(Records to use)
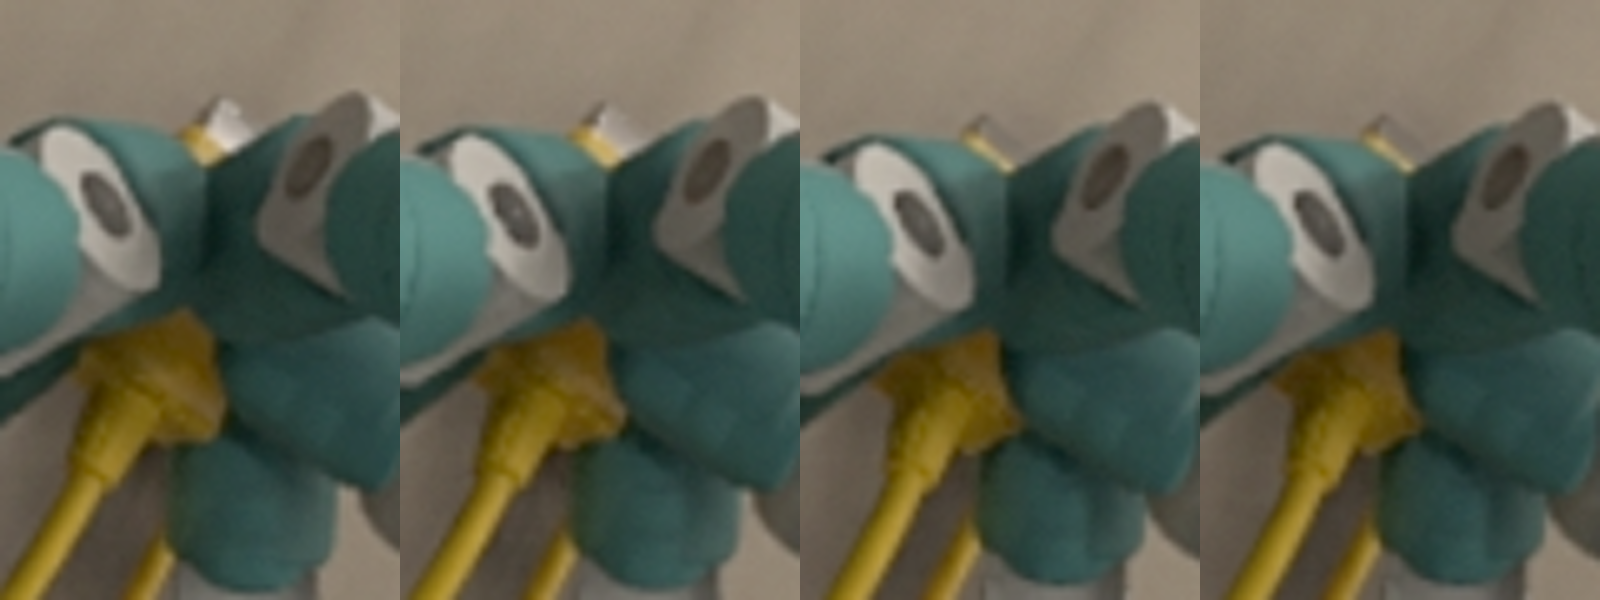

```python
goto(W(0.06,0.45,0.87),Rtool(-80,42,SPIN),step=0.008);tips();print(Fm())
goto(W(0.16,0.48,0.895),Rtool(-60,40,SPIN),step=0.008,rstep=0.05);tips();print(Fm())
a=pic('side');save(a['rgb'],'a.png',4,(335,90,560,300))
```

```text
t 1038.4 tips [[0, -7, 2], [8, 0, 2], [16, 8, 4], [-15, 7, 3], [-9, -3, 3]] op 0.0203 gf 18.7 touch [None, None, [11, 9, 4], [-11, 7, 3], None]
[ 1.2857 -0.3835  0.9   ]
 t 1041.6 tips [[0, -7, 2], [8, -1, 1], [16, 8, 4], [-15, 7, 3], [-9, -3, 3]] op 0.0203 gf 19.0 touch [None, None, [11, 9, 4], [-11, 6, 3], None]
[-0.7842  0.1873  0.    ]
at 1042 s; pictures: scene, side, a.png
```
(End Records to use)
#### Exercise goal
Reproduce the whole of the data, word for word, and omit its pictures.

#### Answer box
```python
goto(W(0.06,0.45,0.87),Rtool(-80,42,SPIN),step=0.008);tips();print(Fm())
goto(W(0.16,0.48,0.895),Rtool(-60,40,SPIN),step=0.008,rstep=0.05);tips();print(Fm())
a=pic('side');save(a['rgb'],'a.png',4,(335,90,560,300))
```

```text
t 1038.4 tips [[0, -7, 2], [8, 0, 2], [16, 8, 4], [-15, 7, 3], [-9, -3, 3]] op 0.0203 gf 18.7 touch [None, None, [11, 9, 4], [-11, 7, 3], None]
[ 1.2857 -0.3835  0.9   ]
 t 1041.6 tips [[0, -7, 2], [8, -1, 1], [16, 8, 4], [-15, 7, 3], [-9, -3, 3]] op 0.0203 gf 19.0 touch [None, None, [11, 9, 4], [-11, 6, 3], None]
[-0.7842  0.1873  0.    ]
at 1042 s; pictures: scene, side, a.png
```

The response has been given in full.